I'd probably also not use pfn_valid(), personally.
> + unregister_memory_section(__pfn_to_section(phys_start_pfn));
> + __remove_zone(zone, phys_start_pfn);
> + sparse_remove_one_section(zone, phys_start_pfn, PAGES_PER_SECTION);
> +}
Can none of this ever fail?
I also think having a function called __remove_section() that takes a
pfn is a bad idea. How about passing an actual 'struct mem_section *'
into it? One of the reasons I even made that structure was so that you
could hand it around to things and never be confused about pfn vs. paddr
vs. vaddr vs. section_nr.

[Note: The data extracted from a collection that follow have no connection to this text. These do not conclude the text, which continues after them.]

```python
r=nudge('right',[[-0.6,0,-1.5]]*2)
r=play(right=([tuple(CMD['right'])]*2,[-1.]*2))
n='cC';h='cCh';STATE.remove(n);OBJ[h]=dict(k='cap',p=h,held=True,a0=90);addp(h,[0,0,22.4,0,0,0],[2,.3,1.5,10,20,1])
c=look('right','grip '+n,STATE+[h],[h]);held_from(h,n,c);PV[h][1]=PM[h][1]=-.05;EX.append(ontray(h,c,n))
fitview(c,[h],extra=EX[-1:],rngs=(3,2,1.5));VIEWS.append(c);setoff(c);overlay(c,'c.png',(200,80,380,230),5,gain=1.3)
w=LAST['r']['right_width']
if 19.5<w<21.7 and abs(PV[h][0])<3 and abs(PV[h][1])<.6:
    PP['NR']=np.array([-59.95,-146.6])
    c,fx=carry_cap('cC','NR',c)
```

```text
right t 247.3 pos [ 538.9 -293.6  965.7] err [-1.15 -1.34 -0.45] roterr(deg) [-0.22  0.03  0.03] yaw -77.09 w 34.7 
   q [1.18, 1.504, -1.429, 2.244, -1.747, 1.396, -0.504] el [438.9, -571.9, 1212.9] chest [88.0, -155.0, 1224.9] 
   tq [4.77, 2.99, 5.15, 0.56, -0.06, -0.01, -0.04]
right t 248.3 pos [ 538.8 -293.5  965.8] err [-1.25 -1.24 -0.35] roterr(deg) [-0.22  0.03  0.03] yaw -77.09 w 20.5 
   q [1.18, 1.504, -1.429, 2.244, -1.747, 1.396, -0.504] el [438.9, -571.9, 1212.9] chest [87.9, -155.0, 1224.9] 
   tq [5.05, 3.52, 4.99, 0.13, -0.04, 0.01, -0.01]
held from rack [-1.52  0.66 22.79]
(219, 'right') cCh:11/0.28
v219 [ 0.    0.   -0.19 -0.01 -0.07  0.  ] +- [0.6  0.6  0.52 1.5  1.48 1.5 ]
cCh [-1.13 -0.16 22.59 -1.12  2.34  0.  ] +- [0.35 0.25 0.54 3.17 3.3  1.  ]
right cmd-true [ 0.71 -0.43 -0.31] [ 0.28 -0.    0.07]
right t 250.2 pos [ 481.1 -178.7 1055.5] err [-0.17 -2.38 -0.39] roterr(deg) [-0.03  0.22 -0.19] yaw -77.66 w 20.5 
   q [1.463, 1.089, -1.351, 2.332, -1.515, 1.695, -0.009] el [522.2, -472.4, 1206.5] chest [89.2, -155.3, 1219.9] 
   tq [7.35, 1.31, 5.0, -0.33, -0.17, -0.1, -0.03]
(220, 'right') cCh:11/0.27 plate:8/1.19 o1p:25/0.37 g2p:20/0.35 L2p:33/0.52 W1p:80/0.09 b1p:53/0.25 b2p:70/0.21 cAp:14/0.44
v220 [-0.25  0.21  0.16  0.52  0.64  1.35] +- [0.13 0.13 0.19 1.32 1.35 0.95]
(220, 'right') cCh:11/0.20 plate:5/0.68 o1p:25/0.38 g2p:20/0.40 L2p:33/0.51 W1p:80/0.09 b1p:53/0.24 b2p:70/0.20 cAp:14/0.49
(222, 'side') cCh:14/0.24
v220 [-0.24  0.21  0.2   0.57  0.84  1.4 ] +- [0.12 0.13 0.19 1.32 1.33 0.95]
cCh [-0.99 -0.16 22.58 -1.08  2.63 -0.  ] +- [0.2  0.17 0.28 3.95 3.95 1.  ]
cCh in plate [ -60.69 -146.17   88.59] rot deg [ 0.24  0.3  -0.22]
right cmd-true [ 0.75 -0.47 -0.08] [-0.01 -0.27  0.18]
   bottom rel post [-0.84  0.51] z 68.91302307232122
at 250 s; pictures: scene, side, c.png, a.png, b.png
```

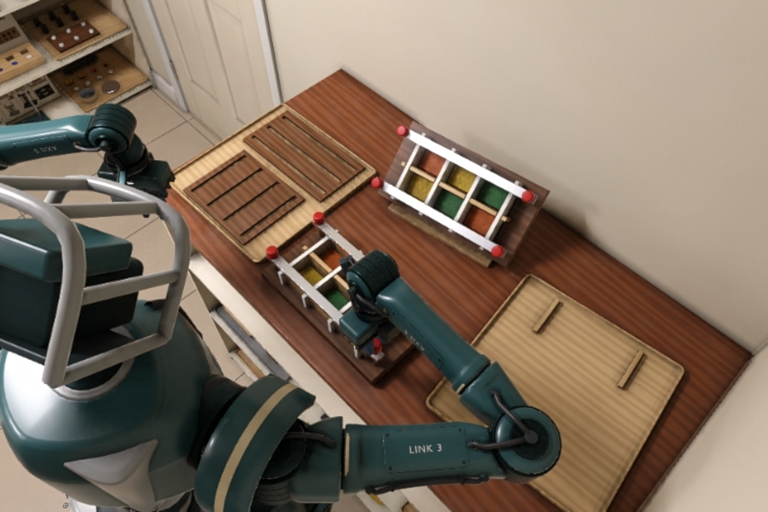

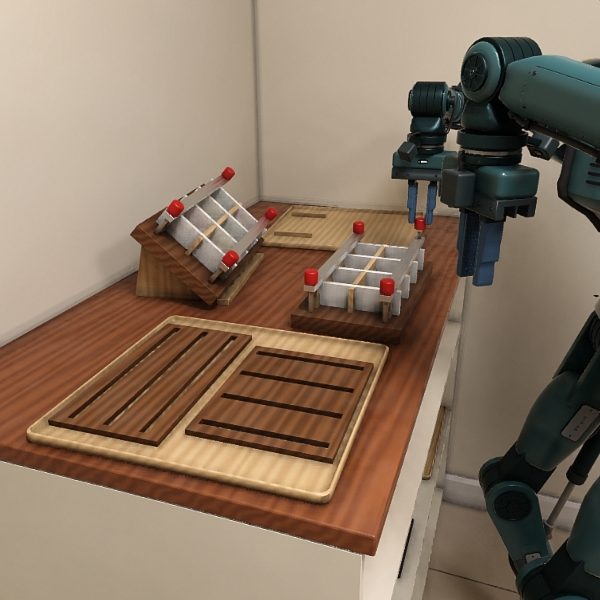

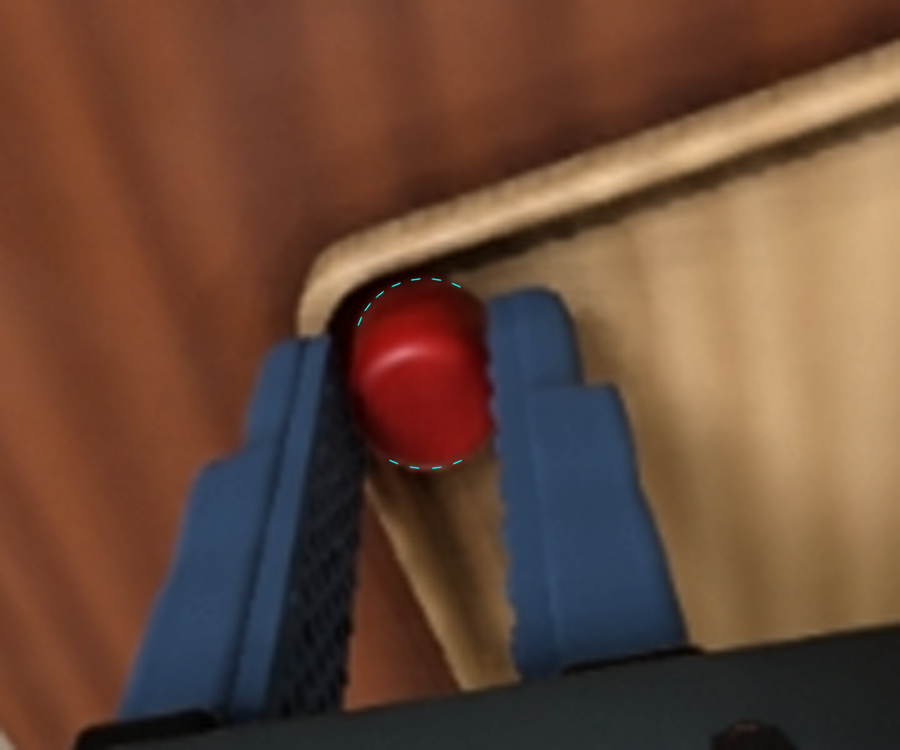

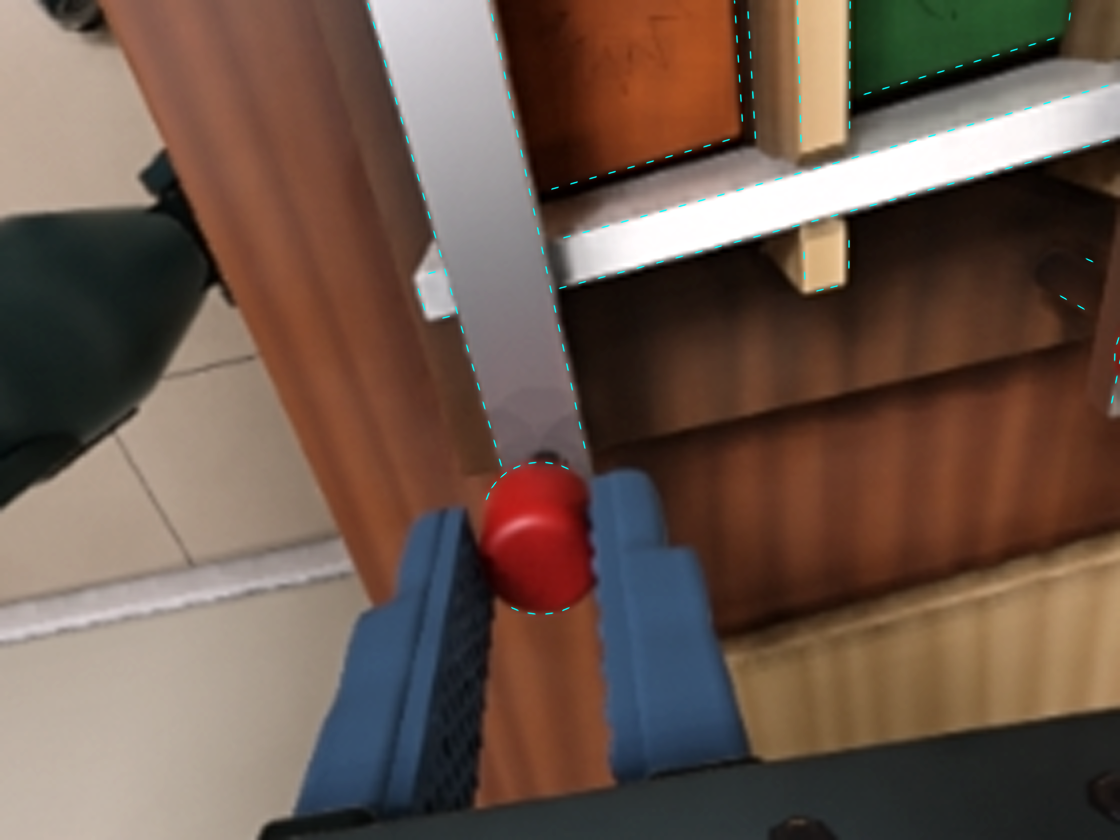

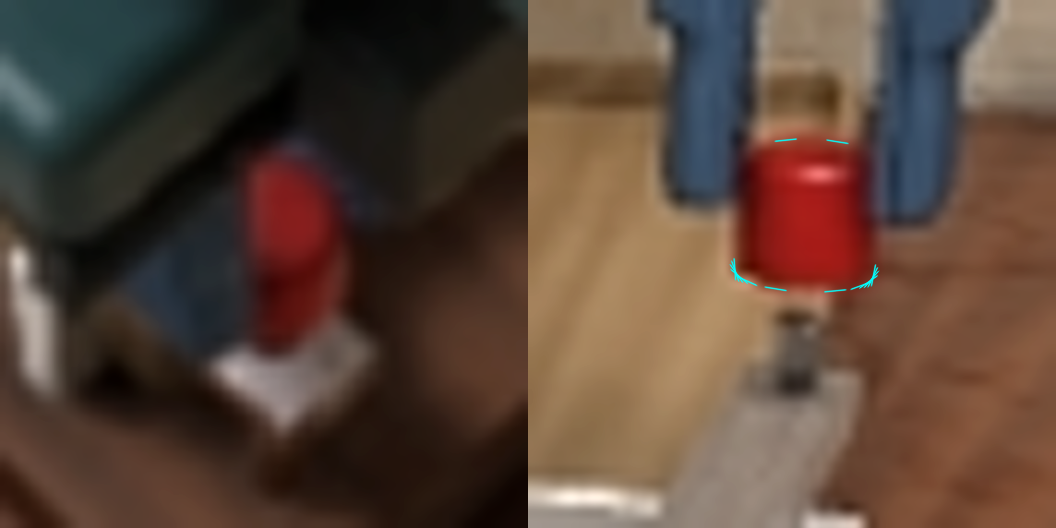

Please use it.
> /*
> * Reasonably generic function for adding memory. It is
> * expected that archs that support memory hotplug will
> @@ -135,6 +153,21 @@ int __add_pages(struct zone *zone, unsig
> }
> EXPORT_SYMBOL_GPL(__add_pages);
>
> +void __remove_pages(struct zone *zone, unsigned long phys_start_pfn,
> + unsigned long nr_pages)
> +{
> + unsigned long i;
> + int start_sec, end_sec;
> +
> + start_sec = pfn_to_section_nr(phys_start_pfn);
> + end_sec = pfn_to_section_nr(phys_start_pfn + nr_pages - 1);
> +
> + for (i = start_sec; i <= end_sec; i++)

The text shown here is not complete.